Il ruolo dell’agricoltura e l’analisi di vulnerabilità ai cambiamenti climatici

La Convenzione Quadro sul Cambiamento Climatico delle Nazioni Unite (UNFCCC) definisce il cambiamento climatico come un cambiamento del clima che sia attribuibile direttamente o indirettamente ad attività umane che alterino la composizione dell’atmosfera planetaria e che si sommino alla naturale variabilità climatica osservata su intervalli di tempo analoghi.

Il riscaldamento della Terra determina lo scioglimento della criosfera, l’innalzamento del livello dei mari, l’acidificazione degli oceani, la desertificazione, la perdita di biodiversità, il deterioramento della qualità dell’acqua, la progressiva carenza di risorse idriche, la diminuzione della precipitazione annua, la diminuzione del deflusso fluviale, l’incremento degli incendi boschivi, la diminuzione delle rese colturali, l’incremento delle malattie legate allo spostamento su scala geografica di persone, animali e merci.

Dal punto di vista zootecnico e veterinario si sono evidenziate variazioni nella qualità e quantità delle produzioni animali in quanto l’incremento delle temperature ed il fenomeno delle ondate di calore, specialmente nelle stagioni estive, sottopongono gli allevamenti a condizioni di stress termico importanti e prolungate, tali da compromettere la naturale capacità degli animali di autoregolare le proprie funzioni fisiologiche, pregiudicando dunque il benessere. Nel settore forestale l’aumento delle temperature incide sulla frequenza ed intensità degli incendi e sulla diffusione di parassiti. Le coltivazioni maggiormente colpite sono in particolare gli agrosistemi, le colture a ciclo primaverile – estivo quali, ad esempio, mais, soia, girasole e le colture arboree come la vite e l’olivo.

Il settore dell’agricoltura svolge un duplice ruolo sia dal punto di vista degli impatti che gravano sulla stessa attività agricola che delle emissioni climalteranti sull’ambiente.

Nel 2018 le emissioni derivanti dal settore agricoltura costituiscono il 7% delle emissioni di gas serra totali, circa 30 milioni di tonnellate di CO2 equivalente.
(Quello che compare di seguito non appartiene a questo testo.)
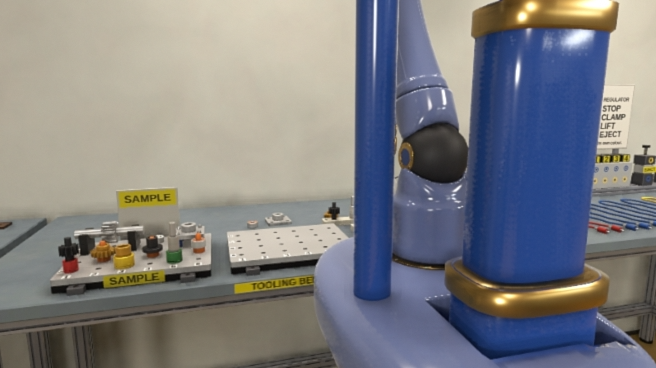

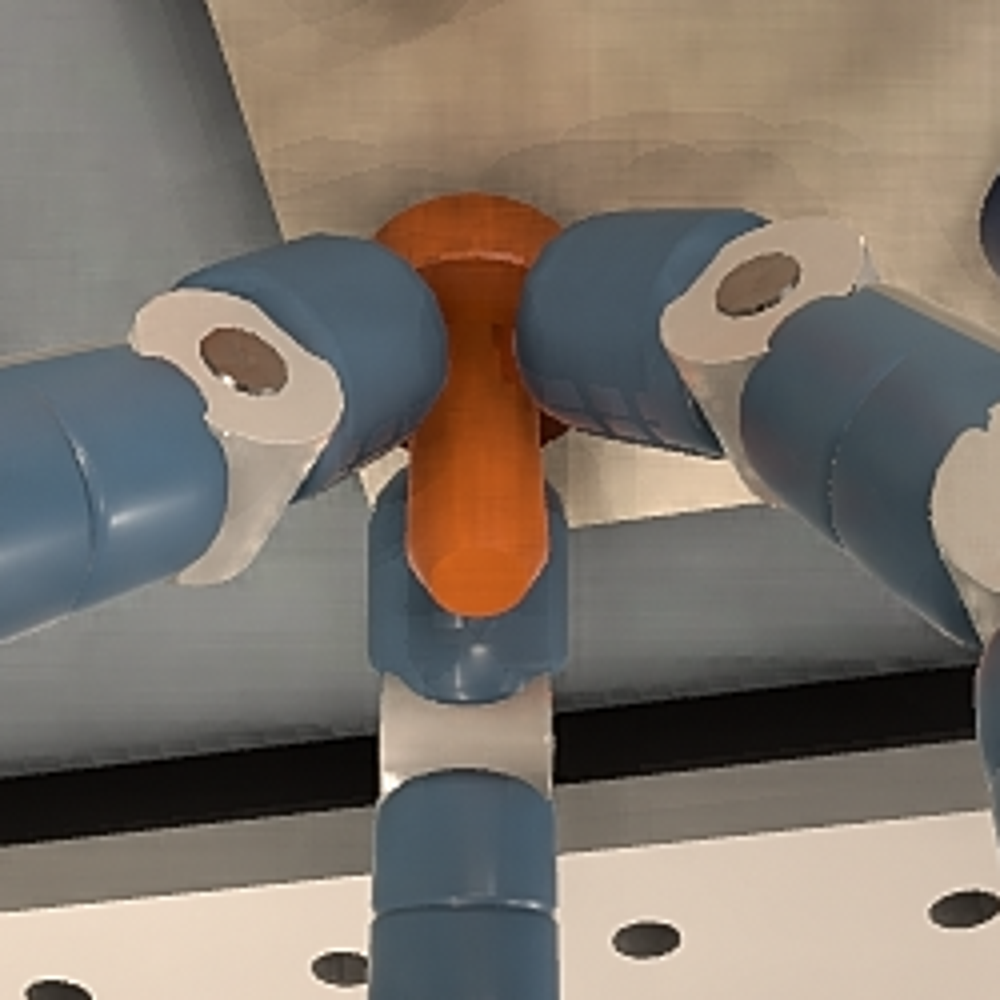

L’agricoltura, infatti, determina emissioni di gas climalteranti in atmosfera, prevalentemente imputabili alla produzione di metano (CH4), protossido di azoto (N2O) e, in misura minore, anidride carbonica (CO2).

Dall’analisi dei dati ISPRA si rileva, tra il 1990 e il 2018, una riduzione delle emissioni di gas serra pari al 13%.

Tali riduzioni si attribuiscono principalmente a una concomitanza di diversi fattori, quali la diminuzione della consistenza zootecnica, i cambiamenti nella gestione delle deiezioni animali, la riduzione delle superfici coltivate e delle produzioni agricole, il minor impiego di fertilizzanti sintetici azotati e all’attuazione dei programmi della Politica Agricola Comune. Inoltre, negli ultimi anni, è aumentata la quota di energie rinnovabili da consumi energetici nazionali, con una forte espansione del numero di impianti per la produzione di energia da biogas, da biomasse e fotovoltaico.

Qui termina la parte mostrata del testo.